- Battle of Rohilla: Part of Early Mughal-Sikh Wars
| Date | 4 October,1621 |
| Location | Northeast of Amritsar at Rohilla (later named Hargobindpur) |
| Result | Sikh victory |

Belligerents
- Akal Sena (Sikhs): Mughal Empire

Commanders and leaders
- Jattu †: Abdul Khan † Karam Chand † Ratan Chand †

Units involved
- Unknown: 4,000

Casualties and losses
- Unknown: Unknown

= Battle of Rohilla =

Military Campaign

The Battle of Rohilla, also known as the Battle of Hargobindpur, was a 1621 campaign by the Mughal Empire against the growing influence of the Sikhs. The battle was fought on 4 October 1621 (3 Kattak 1678 Bk).

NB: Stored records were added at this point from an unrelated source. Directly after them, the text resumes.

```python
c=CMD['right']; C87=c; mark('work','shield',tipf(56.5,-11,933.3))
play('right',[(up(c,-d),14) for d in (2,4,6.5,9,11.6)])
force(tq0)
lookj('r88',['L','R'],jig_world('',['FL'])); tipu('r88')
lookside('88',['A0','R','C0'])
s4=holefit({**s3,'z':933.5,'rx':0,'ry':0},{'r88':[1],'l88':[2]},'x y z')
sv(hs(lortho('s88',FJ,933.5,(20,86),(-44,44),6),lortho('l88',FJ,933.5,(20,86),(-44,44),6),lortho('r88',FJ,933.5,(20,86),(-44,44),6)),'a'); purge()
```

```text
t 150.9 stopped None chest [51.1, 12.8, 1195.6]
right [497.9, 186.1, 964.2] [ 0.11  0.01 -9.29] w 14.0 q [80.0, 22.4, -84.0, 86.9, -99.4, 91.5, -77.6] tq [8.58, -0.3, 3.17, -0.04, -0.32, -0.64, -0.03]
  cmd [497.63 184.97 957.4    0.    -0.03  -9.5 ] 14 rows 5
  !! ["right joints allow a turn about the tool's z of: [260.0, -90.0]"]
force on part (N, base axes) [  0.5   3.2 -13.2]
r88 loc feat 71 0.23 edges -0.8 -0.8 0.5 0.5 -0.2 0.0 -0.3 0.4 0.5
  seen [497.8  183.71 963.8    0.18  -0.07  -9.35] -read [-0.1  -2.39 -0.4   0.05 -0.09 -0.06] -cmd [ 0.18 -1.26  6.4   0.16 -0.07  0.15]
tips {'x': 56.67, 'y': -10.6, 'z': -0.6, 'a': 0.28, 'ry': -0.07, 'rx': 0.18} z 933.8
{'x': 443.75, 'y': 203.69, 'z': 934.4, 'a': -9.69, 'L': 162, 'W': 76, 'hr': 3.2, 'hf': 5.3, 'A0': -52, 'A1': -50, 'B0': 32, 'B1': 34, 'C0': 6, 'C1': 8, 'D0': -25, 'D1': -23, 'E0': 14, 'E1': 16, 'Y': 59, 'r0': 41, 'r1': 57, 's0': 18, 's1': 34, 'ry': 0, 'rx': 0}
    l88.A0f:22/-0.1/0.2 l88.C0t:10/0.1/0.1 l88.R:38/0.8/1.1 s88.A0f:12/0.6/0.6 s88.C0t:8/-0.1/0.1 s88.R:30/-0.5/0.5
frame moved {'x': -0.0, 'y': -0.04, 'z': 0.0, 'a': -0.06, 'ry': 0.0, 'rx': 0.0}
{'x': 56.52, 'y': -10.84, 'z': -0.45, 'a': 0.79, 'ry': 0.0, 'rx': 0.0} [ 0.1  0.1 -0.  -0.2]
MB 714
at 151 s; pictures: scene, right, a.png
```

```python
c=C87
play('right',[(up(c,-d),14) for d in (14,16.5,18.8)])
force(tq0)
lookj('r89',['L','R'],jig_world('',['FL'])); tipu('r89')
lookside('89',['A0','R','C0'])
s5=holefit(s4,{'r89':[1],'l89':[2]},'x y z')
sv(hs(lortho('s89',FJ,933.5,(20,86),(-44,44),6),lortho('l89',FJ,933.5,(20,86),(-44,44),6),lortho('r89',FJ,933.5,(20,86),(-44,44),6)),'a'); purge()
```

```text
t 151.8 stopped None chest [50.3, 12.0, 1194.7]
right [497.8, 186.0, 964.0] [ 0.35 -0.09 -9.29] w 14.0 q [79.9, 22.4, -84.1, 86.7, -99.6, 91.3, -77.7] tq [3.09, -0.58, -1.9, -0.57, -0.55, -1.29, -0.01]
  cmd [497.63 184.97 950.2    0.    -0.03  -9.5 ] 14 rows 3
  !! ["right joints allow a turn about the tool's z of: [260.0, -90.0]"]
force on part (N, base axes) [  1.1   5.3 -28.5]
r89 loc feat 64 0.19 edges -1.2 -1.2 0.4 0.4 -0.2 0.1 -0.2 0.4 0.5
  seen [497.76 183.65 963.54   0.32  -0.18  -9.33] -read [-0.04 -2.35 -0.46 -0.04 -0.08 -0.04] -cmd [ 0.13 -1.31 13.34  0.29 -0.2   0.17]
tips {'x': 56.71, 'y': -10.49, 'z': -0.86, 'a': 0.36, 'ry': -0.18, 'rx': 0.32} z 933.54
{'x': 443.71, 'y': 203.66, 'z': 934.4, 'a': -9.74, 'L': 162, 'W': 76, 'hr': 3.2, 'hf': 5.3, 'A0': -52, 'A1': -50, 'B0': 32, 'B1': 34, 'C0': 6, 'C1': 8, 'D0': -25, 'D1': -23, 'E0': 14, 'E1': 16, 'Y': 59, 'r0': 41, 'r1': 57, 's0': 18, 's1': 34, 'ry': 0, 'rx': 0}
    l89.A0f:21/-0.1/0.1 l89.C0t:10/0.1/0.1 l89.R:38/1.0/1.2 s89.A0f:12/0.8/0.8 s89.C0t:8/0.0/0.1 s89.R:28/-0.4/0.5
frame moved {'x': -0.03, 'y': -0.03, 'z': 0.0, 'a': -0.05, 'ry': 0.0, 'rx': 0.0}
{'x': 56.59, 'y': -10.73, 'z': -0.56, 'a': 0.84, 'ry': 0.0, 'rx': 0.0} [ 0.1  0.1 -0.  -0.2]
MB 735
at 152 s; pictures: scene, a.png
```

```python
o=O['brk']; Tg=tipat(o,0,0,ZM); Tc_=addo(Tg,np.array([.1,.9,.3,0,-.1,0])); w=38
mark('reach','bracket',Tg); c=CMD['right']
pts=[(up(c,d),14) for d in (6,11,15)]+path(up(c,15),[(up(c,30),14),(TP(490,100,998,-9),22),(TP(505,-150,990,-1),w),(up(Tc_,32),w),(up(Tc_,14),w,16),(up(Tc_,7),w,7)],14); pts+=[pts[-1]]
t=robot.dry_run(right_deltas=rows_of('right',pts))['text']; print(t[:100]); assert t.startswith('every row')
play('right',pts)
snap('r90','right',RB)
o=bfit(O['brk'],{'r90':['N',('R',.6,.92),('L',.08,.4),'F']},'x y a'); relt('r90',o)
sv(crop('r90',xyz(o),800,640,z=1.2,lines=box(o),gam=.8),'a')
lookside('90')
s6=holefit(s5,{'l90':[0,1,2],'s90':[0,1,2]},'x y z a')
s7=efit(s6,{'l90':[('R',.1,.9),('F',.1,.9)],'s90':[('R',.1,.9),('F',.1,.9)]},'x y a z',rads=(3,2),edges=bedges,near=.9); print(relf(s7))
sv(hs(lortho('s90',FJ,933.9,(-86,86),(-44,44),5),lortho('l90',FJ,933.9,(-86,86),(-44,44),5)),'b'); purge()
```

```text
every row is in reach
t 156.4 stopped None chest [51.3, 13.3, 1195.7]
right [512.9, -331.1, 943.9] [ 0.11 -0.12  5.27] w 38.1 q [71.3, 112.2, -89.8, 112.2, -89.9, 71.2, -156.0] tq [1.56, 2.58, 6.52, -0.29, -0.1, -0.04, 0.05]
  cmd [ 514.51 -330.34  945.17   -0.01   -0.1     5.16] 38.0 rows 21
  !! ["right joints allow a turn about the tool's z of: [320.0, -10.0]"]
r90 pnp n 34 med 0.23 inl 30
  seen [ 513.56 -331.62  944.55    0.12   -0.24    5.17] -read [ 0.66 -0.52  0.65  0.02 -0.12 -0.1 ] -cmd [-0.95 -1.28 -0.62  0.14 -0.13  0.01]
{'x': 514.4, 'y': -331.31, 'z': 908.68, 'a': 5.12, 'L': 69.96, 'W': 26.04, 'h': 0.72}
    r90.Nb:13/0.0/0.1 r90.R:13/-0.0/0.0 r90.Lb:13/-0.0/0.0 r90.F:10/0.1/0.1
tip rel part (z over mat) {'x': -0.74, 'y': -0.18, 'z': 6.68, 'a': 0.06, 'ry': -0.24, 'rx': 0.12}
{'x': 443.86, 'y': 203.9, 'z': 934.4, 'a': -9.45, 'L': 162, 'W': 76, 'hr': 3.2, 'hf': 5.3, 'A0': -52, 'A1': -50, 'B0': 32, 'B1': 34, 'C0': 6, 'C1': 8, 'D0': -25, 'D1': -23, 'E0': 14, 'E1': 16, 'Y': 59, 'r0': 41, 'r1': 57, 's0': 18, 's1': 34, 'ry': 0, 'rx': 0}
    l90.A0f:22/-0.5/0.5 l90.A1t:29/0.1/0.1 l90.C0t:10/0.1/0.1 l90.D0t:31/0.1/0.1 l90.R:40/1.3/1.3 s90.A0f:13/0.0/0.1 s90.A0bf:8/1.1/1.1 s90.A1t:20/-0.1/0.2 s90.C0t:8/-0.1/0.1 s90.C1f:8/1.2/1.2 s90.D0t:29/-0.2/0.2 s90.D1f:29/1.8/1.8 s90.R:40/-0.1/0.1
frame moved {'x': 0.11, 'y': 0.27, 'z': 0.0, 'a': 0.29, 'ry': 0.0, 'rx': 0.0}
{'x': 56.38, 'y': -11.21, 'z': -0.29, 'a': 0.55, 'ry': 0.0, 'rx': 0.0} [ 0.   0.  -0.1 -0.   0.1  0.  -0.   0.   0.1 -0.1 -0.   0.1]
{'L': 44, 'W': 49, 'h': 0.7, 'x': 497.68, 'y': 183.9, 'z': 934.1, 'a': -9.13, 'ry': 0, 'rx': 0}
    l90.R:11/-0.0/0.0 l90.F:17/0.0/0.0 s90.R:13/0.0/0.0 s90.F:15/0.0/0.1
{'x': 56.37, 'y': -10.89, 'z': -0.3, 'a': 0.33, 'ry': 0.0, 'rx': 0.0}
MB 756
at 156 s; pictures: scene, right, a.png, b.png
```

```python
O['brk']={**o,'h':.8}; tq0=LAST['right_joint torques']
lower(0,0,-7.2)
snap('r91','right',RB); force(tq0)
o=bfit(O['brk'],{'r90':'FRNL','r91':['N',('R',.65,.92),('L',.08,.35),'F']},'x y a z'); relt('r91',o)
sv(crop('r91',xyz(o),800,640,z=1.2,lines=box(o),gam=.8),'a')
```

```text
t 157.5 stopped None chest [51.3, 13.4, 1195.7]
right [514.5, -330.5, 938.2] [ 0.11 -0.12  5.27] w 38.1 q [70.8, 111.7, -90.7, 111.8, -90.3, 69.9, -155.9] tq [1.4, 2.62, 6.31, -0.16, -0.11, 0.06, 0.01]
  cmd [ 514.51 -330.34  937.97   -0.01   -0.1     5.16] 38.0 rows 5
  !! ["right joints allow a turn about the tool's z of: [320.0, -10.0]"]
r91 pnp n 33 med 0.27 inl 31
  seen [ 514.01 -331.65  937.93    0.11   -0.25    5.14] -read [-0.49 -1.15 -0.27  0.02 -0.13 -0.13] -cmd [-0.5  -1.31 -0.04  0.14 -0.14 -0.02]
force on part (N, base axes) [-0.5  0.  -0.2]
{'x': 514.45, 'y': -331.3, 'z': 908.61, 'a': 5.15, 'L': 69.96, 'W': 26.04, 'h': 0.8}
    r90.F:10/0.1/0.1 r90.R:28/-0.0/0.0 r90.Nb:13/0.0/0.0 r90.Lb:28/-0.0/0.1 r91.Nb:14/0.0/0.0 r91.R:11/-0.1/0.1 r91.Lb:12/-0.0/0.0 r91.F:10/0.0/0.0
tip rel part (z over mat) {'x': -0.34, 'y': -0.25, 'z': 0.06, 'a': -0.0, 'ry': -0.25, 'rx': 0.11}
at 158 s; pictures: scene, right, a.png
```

After the execution of Guru Arjan Dev, Guru Hargobind fully militarized the Sikhs into a proper militia mostly based on an irregular cavalry style of warfare. In 1621, Hargobind envisaged a plan to develop a town, Sri Hargobindpur, that was founded by his father. A dispute over the possession of land and plans to erect a building ensued between the Guru and a Khatri Chaudhary named Bhagwan Das. Accordingly, Bhagwan Das attacked the Guru's camp and was subsequently killed in the fight. Das' son, Rattan Chand, and Karam Chand, the son of Chandu Shah (an antipathetic figure in Sikh tradition), forged an alliance and incited the Faujdar of Jalandhar, Abdul Khan, to send an expedition against Guru Hargobind. The Sikhs fought and defeated the contingent of 4,000 Mughal troops sent by Abdul Khan, near the Beas River. The Sikh force's commander Jattu as well as Abdul Khan, Rattan Chand and Karam Chand were killed in the fighting.